The challenge for cities: Many suburbs lack a “there there” and are now incentivizing developers to create town centers. But without the right software—hospitality, marketing, staffing, and programming—these centers risk becoming lifeless, visited once but not returned to.
Eight key learnings (“software” principles):
Shared mindset – All stakeholders must align on values like community, wellness, and walkability.
Experience fee – Nonretail uses contribute to a fund for events, marketing, and hospitality.
Seamless connectivity – Unified technology solutions provide frictionless internet and digital services.
Plaza as the heart – A central green space activated with 200+ events annually, designed for lingering and social energy.
One brand, one community – Cohesive branding across signage, online platforms, and tenant communications.
Controlling the story – Proactive public relations ensures consistent messaging across partners and media.
Hospitality-level service – Concierge and staff trained with Ritz-Carlton principles deliver resort-style service.
Operational precision – Rigorous daily maintenance fosters comfort, trust, and pride of place.
The bottom line: Hardware attracts initial attention, but software creates lasting success. Every detail matters. Developers must act as community curators, shaping experiences that make mixed-use projects true “third places” where people live life together.

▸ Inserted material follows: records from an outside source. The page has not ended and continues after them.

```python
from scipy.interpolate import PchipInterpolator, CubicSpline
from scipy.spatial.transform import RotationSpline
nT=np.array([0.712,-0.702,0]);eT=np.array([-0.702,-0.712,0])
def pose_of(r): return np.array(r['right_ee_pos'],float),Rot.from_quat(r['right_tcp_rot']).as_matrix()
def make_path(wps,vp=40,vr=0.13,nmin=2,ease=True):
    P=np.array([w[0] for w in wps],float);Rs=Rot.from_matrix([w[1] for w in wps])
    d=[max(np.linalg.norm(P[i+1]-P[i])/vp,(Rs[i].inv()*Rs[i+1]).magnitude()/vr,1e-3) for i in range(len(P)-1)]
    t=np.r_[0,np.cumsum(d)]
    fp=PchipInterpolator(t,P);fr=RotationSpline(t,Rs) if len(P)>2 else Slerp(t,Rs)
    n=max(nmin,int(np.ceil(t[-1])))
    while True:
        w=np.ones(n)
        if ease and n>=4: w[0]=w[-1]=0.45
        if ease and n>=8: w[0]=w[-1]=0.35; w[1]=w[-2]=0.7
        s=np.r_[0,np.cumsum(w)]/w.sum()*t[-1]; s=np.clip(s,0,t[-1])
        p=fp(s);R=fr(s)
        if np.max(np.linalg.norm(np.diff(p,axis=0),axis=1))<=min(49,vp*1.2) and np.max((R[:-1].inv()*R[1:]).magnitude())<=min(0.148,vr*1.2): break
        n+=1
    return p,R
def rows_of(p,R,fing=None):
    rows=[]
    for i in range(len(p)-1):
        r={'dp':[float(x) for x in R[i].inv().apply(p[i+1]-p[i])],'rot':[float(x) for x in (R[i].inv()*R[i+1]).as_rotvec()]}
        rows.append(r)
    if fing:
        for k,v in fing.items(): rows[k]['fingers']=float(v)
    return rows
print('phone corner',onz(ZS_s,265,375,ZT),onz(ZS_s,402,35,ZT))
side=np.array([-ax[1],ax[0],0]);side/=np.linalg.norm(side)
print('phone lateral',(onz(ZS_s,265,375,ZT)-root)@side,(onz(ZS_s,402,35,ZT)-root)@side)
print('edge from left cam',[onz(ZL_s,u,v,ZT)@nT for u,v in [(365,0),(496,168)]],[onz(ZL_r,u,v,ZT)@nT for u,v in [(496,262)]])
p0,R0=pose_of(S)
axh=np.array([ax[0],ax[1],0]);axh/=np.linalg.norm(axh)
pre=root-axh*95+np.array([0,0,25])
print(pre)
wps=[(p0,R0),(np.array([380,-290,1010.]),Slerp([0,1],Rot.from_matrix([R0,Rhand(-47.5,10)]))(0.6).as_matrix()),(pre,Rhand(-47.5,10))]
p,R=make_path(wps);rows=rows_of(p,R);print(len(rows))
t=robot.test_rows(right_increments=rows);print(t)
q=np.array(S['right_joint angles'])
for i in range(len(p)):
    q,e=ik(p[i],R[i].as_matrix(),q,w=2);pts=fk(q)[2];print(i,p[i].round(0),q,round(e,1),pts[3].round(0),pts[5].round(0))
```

¹ Mark Toro. “The Secret to Mixed-Use Success? It’s Not the Buildings.” Urban Land Magazine, August 8, 2025.
Around the world
High rises are changing Bratislava
The new concentration of high-rise buildings close to the historic center of the capital of Slovakia is unique in Central Europe. New luxury residences, premium office towers, and flagship shopping galleries stand in sharp contrast to socialist-era architecture — grey, utilitarian, and appreciated mainly by architecture buffs — that defined the city's spirit for so long. Development has opened right up to the Danube, with a waterfront promenade lined with parks, cafes, restaurants, and playgrounds.